A parlare di colui che diede la vita per la legalità, sono figure note tra cui il direttore del “Corriere”, Luciano Fontana, Massimo Moratti – che fa memoria dell’amicizia nata allo stadio di San Siro –, il comandante della Legione Carabinieri Lombardia, Teo Luzi, già comandante provinciale a Palermo, il comandante generale dell’Arma, Tullio del Sette, che disegna un profilo insieme affettuoso e rigoroso di Dalla Chiesa, il magistrato Gian Carlo Caselli che ripercorre gli anni del terrorismo e del pentitismo e il rapporto proficuo con un Generale energico e determinato, capace di generare fiducia.

Ma dove trovava la sua forza l’ormai Prefetto di Palermo, pur nell’isolamento percepito in Sicilia? «Nella famiglia, nell’etica, nella fede».

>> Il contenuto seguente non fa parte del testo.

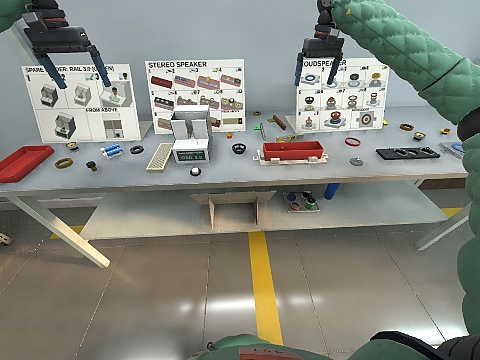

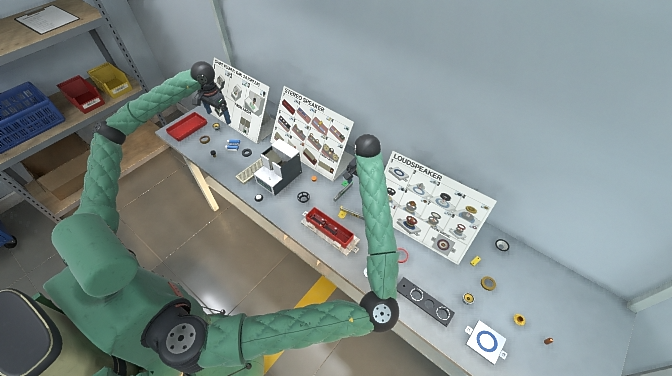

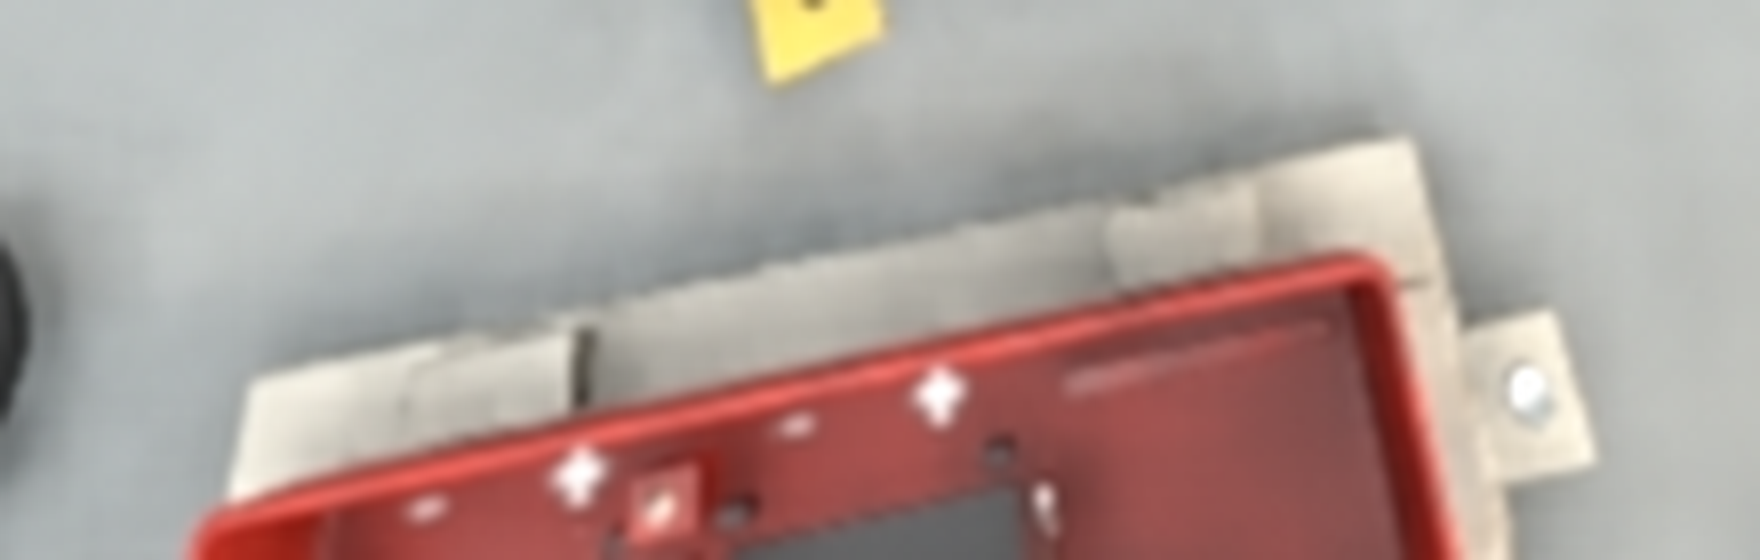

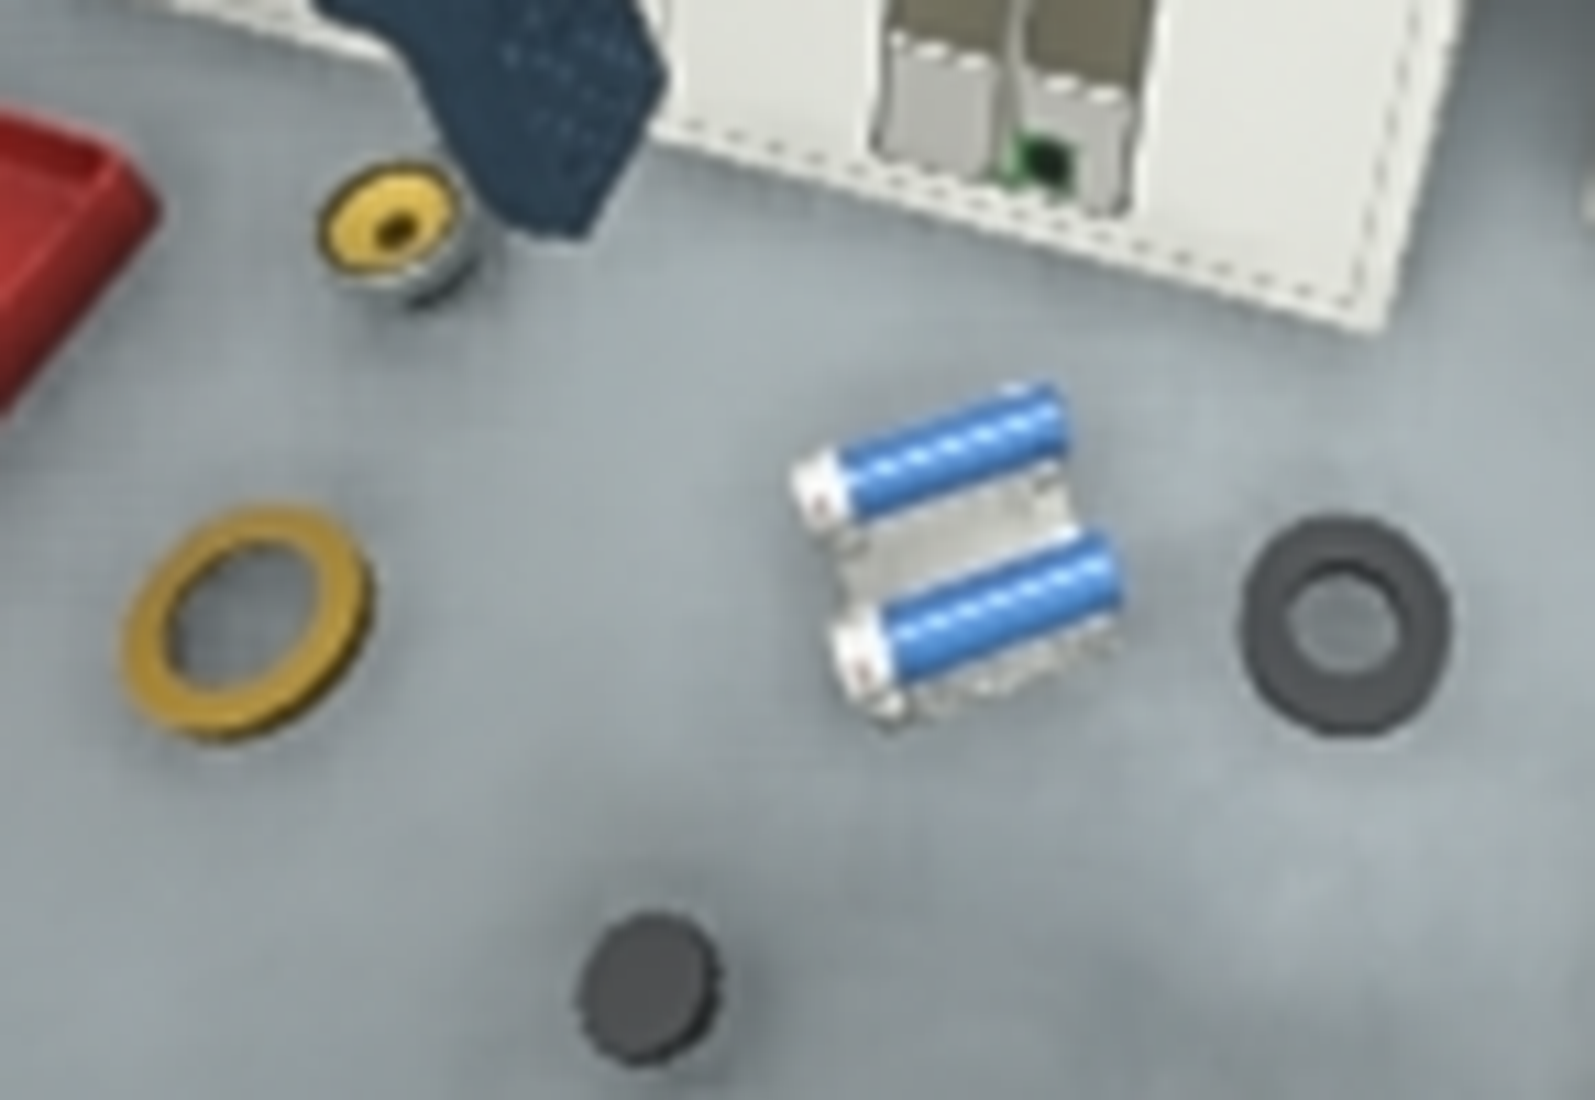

Per questo l’Arcivescovo ne delinea la figura attraverso «quello che gli uomini non dicono, perché tutti possiamo dire quello che facciamo, gli incontri, le fatiche, il metodo di lavoro, ciò che si prova, i sentimenti». Ma, appunto, c’è qualcosa che non si può racchiudere in un libro e nemmeno spiegare a parole: come si sta « davanti a Dio, soli di fronte al Mistero difficile da decifrare».

Eppure, sottolinea Delpini, «questa è la verità più profonda, il segreto più necessario e meno esplorabile, tanto che molti nostri contemporanei rifuggono da questa domanda e ritengono la questione accademica».

Due i «sintomi», come li definisce l’Arcivescovo, da cui, tuttavia, emerge qualcosa di tale dialogo intimo con il Signore: anzitutto come un uomo si comporta di fronte al male. «Nel caso del Generale, un male organizzato per fare del male a qualsiasi prezzo. Il credente Dalla Chiesa si comporta come qualcuno che pensa che il male possa essere sconfitto senza mai scendere patti o compromessi. Questa tenacia della fiducia mi pare che trovi la sua radice non nel temperamento o nel senso del dovere, ma nel sapere che si è di fronte a Dio».

Poi, il secondo sintomo che si «può cogliere quando una persona deve confrontarsi con la morte, che, anche se oggi è una parola proibita, c’è» ed esiste, specie per le Forze dell’ordine che, come i Carabinieri, mettono in conto ogni giorno questa eventualità, «questa minaccia incombente».

Una morte che, per chi crede, «non è un finire nel nulla, l’evento per cui tutto perde senso, l’ultimo abisso. Chi sta davanti a Dio sa che è un passaggio doloroso, ma non è il definitivo annientamento. La lettera alla prima moglie Dora, già morta, dimostra che nel cuore del Generale, ella è viva, sente».

Per questo «anche lui, che sente la morte, vive questo confronto con il momento estremo come un evento in cui è seminata la speranza».